The following day, Laurens, Hamilton and Lafayette travel with their troop of two hundred back along Valley Road to General Washington's headquarters. They avoid any large mass of undead along their way, snipers and swords guarding the outsides of their column to pick off any dead staggering near. When they arrive at the His Excellency's gates, Harrison meets them there grinning wide. General Washington marches out almost immediately, grasping Lafayette's hand with such elation on his face.

"It is good to see you back and alive!" Harrison gasps as General Washington leads Lafayette inside the house, still holding fast to Lafayette's arm. "And you will be amazed at what you shall find beyond the river."

"All returned alive?" Hamilton asks.

"Wayne and Greene?" Laurens continues.

"How many?"

"What is our plan?"

"What does the General say?"

Harrison holds up his hands so they quiet. He smirks at them. "More than two thousand men."

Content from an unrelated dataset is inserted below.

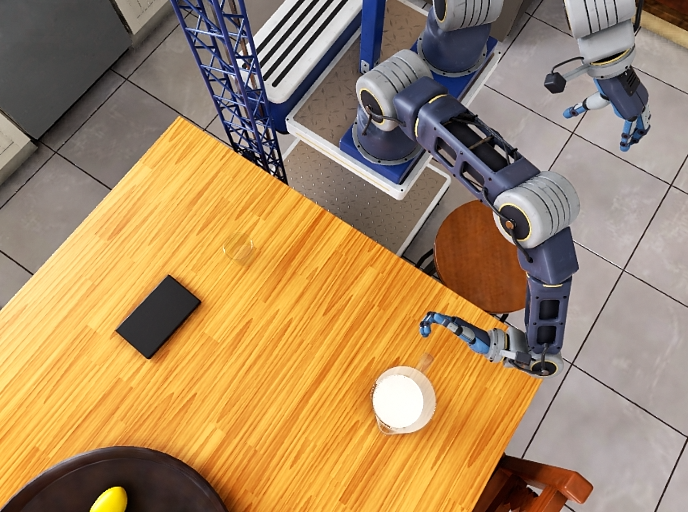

"What?" Laurens gasps in surprise – a sight less than their army had been but more than they could have hoped for with the decimation from such undead attacks.

"Fort Huntington, the Commissary, even some of the entrenchments." Harrison grins. "More men finding more endurance than we would believe. They are here, more behind you I see, and we have a chance."

"A chance at what?" Hamilton asks. "Do we think to clear our encampment?"

Harrison shakes his head, glancing back at headquarters. All three men look at General Washington standing tall and resolute in the door. Harrison says, "We make for Philadelphia."